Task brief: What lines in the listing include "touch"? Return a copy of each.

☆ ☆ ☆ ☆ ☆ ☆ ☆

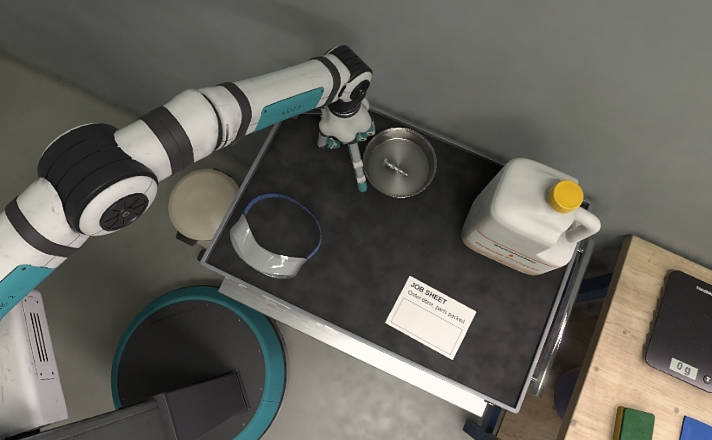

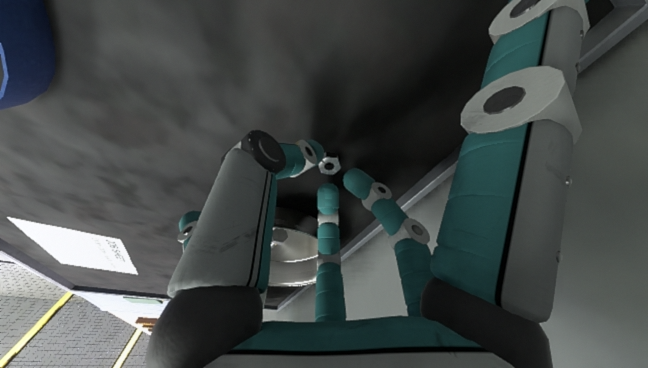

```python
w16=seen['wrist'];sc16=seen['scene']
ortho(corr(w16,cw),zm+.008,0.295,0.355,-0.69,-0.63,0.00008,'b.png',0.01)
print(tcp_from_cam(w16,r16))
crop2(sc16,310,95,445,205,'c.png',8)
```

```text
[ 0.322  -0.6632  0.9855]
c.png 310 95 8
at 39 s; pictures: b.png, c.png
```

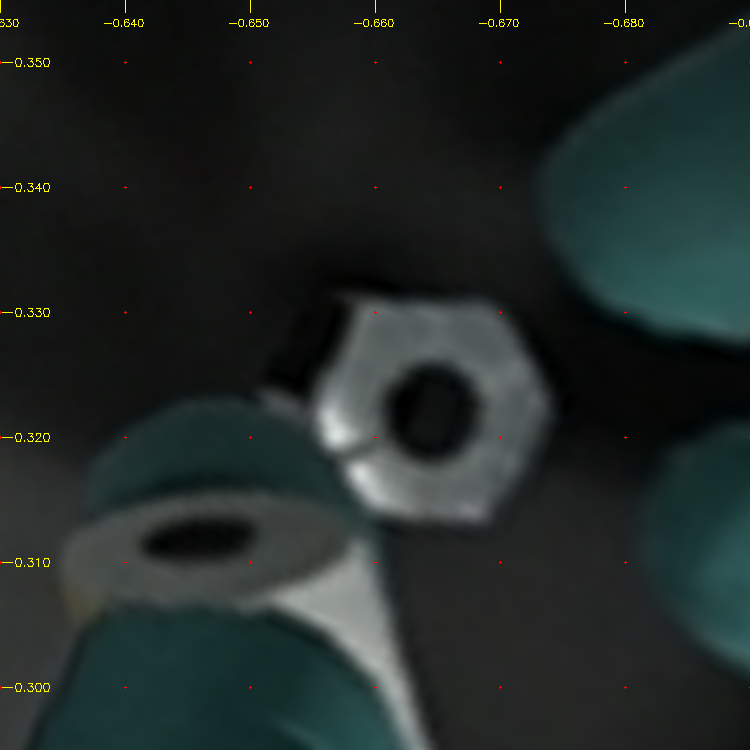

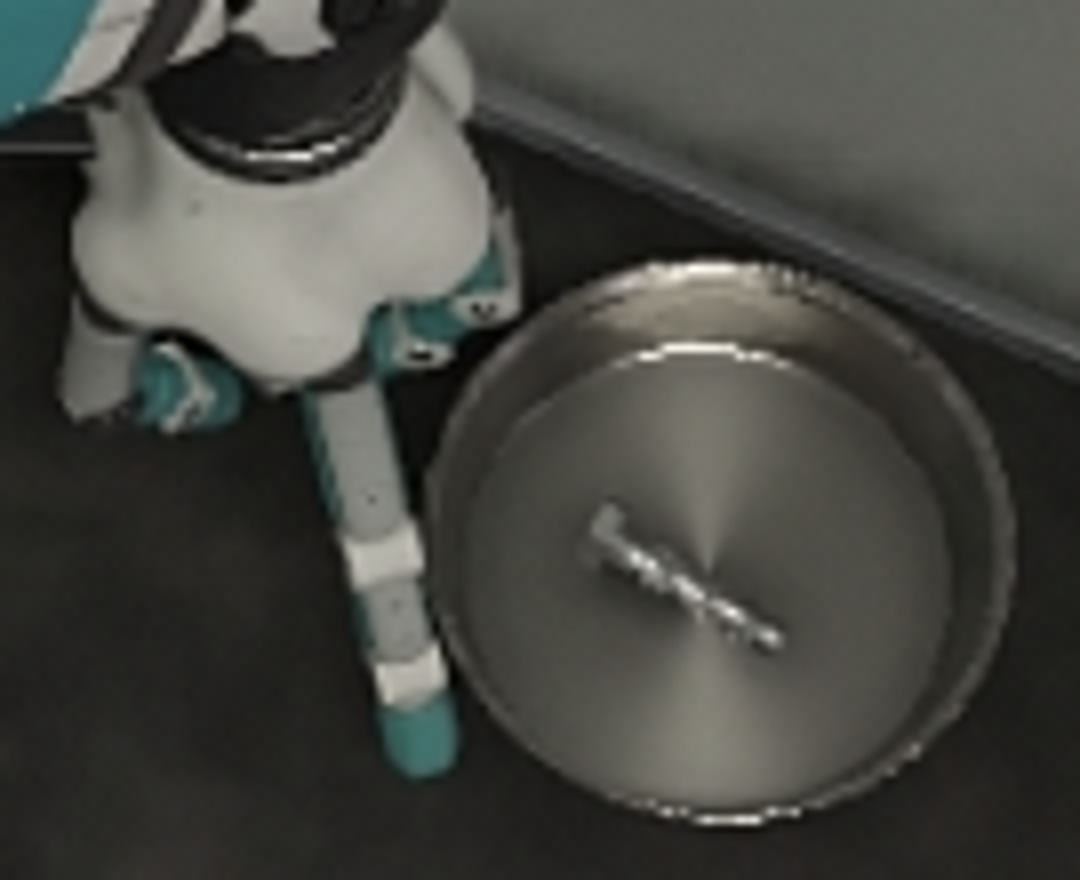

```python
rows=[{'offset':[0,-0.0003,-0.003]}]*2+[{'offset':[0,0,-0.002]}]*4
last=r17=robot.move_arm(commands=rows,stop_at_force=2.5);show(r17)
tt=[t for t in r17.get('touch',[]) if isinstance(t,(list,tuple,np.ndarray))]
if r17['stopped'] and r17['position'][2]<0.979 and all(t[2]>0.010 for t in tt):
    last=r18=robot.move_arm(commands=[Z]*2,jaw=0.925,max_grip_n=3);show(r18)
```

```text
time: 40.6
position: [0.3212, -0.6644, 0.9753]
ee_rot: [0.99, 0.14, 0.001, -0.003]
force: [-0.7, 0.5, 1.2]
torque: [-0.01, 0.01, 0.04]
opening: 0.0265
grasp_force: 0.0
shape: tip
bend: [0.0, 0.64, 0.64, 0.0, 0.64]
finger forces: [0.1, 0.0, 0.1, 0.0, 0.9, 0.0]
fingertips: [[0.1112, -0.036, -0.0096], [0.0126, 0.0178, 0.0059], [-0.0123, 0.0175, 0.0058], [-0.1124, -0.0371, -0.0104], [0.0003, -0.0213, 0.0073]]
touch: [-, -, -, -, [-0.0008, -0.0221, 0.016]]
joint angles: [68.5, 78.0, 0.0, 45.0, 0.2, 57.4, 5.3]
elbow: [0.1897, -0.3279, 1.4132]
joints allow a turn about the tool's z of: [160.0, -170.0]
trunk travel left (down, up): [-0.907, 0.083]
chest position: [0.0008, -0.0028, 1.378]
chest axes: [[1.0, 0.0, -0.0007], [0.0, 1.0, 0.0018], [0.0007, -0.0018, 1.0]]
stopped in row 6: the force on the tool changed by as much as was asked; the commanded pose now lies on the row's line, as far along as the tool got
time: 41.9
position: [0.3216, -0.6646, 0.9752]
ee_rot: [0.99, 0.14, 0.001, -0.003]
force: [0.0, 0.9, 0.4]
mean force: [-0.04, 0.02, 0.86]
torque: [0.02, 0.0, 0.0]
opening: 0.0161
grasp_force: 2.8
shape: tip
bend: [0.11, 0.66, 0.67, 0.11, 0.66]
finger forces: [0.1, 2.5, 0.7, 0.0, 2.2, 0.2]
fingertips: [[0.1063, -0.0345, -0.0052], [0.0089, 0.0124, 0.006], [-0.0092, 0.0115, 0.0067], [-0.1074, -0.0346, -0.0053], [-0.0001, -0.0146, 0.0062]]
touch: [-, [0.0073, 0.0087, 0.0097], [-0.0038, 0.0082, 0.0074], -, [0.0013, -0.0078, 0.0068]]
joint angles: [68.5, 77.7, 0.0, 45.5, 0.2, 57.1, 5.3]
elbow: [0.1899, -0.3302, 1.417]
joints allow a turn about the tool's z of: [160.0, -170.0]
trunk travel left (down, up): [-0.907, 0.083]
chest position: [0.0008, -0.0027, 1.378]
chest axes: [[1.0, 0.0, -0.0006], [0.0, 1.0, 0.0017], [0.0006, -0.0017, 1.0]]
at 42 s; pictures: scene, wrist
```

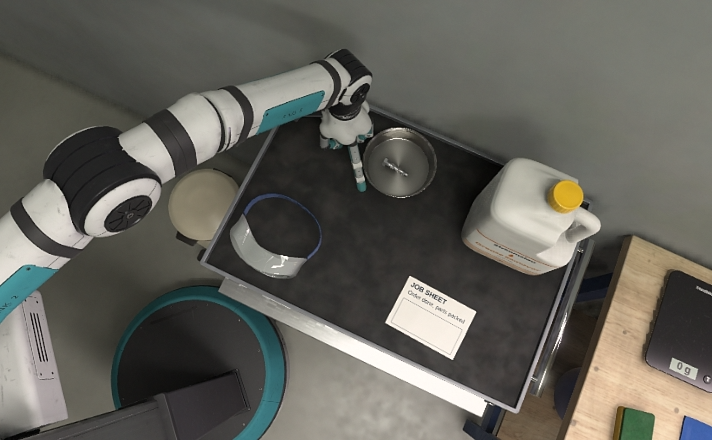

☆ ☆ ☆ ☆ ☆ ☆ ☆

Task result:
tt=[t for t in r17.get('touch',[]) if isinstance(t,(list,tuple,np.ndarray))]
touch: [-, -, -, -, [-0.0008, -0.0221, 0.016]]
touch: [-, [0.0073, 0.0087, 0.0097], [-0.0038, 0.0082, 0.0074], -, [0.0013, -0.0078, 0.0068]]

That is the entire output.